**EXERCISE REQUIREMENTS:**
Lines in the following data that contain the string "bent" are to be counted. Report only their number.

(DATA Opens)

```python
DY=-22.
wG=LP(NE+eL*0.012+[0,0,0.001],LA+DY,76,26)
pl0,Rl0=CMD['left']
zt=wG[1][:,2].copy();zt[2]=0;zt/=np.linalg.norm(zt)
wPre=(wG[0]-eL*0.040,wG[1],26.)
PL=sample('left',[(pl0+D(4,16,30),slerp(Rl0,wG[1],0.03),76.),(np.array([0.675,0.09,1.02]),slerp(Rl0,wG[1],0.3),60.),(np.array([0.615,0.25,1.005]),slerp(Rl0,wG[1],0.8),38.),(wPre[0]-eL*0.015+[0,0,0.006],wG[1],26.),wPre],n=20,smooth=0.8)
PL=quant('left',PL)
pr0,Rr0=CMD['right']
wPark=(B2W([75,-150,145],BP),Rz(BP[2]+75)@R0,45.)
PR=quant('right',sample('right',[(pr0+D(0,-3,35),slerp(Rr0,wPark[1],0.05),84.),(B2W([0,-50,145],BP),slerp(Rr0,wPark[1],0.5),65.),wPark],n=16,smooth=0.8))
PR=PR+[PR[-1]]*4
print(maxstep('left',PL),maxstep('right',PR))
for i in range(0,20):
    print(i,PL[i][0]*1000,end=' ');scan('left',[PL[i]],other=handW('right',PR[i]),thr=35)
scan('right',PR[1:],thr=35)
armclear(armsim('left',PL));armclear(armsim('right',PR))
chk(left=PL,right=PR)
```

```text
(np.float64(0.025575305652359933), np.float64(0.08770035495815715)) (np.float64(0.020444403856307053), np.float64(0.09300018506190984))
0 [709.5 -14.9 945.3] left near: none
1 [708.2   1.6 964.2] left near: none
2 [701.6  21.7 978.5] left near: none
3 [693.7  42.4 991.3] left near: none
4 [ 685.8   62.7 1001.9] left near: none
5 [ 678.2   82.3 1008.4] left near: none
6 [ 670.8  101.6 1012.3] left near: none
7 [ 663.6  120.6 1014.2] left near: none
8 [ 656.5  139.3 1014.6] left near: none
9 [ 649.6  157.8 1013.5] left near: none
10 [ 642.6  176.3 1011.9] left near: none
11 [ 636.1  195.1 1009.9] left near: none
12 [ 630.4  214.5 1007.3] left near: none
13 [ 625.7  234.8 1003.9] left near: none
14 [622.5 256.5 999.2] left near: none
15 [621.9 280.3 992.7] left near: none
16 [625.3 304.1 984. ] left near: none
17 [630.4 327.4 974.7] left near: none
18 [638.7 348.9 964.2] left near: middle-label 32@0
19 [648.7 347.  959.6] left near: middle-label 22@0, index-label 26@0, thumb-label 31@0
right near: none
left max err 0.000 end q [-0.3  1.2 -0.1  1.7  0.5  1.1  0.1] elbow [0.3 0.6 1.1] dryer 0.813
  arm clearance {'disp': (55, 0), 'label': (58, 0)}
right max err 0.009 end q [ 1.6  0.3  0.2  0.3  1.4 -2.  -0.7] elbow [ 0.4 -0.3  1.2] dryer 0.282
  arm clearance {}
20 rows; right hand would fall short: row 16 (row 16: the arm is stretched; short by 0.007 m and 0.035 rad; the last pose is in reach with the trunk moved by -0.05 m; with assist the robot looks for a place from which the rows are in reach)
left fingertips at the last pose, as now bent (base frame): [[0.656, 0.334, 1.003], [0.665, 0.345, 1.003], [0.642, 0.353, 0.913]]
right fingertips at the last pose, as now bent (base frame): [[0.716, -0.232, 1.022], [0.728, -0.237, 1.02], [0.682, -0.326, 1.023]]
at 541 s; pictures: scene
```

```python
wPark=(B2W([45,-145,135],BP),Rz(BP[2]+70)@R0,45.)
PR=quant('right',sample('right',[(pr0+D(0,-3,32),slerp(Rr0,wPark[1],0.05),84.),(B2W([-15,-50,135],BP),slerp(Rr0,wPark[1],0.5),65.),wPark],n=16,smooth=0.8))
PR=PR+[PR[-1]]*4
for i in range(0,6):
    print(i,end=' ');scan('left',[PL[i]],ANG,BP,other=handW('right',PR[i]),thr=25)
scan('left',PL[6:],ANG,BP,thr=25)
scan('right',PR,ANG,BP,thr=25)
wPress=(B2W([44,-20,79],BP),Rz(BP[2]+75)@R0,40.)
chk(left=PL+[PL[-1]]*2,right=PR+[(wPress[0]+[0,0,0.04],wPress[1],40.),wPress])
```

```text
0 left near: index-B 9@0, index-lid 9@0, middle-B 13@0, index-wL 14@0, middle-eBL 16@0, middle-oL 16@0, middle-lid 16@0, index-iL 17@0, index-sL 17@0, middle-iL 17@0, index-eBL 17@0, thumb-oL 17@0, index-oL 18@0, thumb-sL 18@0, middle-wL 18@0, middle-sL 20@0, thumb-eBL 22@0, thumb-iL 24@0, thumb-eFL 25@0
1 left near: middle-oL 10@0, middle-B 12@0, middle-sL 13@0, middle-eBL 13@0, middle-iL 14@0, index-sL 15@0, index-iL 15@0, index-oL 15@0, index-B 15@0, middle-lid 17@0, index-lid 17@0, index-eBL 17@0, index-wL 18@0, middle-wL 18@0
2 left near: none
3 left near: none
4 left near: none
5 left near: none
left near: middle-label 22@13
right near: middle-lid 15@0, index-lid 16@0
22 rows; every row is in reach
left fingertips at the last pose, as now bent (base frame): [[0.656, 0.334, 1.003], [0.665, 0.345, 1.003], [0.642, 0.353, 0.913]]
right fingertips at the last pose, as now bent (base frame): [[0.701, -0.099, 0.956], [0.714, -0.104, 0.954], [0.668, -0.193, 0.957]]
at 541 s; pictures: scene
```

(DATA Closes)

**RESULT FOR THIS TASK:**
4